There’s a long history of announcements from the robotic community, claiming that “robot skin” has been created. Mostly, these have been unserious, since the huge computational load for managing skin sensation is not part of the story. A few historical examples:
Here’s and earlier one from 2010:
Cool, but no ability to process – in other words, even the limited number of sensors (dozens instead of millions) is not part of the design.
And even earlier. Sensors that would work, but extracting meaningful information from touch was – and is – beyond robots.
It’s possible to go back further (skin has been a hot robot topic for decades), but the result is basically the same: there have been a series of announcements of “robot skin” in the tech media, typically putting together a pile of sensors in some plastic matrix. While the sensors are real, the wiring up of the sensors is not addressed, and more importantly, the ability to process data from the sensors is not considered – since no computer at present can do the processing. Actual robots out there work with a very small number of sensors to make decisions.
A great example: the Boeing 737 Max. Software relies on a SINGLE “angle of attack” sensor to determine if it is going into a stall. Even with just one sensor, software designers couldn’t handle “edge” cases, probably leading to multiple plane crashes killing lots of people.
So, our current “robots” use few non-vision/sound sensors. However, good tactile sensation is exactly what is needed for Robots that Jump to interact with the environment robustly.

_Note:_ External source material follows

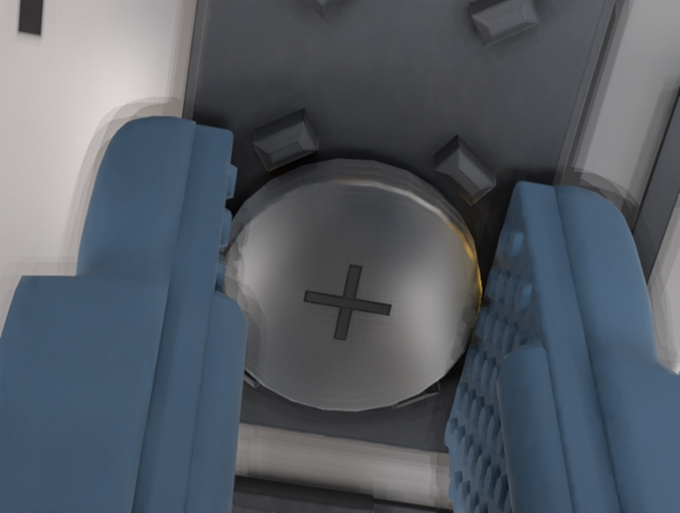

Contrast this with the typical “process control” engineering solution. A single sensor, or a very small group of sensors is used to report data. For simple things, this is fine – if water boils, it is time to turn off the tea kettle. However, for robotic interaction with a real-world environment, it isn’t enough. Time and time again, robots have been built with inadequate sensors to navigate their environment if small changes are made.
Contrast this with a simple creature like a flatworm. It’s body is far less complex than our, but it is saturated with sensory neurons…
The sensor complexity of this simple creature easily exceeds that of the more advanced “robot skin”. Furthermore, complex nerve nets appeared in the simplest of animals.
Compared to living things, robots show a huge undersupply of sensation. Many in the field have rightly tried to design “skin” – but the overall robot falls into the trap of needing incredibly elaborate processing – something that simple animals don’t have or need to have. Clearly, something’s amiss.
The most recent description of touch-feelie robots point to “greater sensory density than human skin”. It’s not meaningful – just having more sensors doesn’t help. You have to intelligently respond to sensation enabled by that density. Now, nerve tissue is expensive to maintain, so animals don’t have high density because it’s cool – it’s needed. That in turn implies that the high sensory density of animal skin has meaning.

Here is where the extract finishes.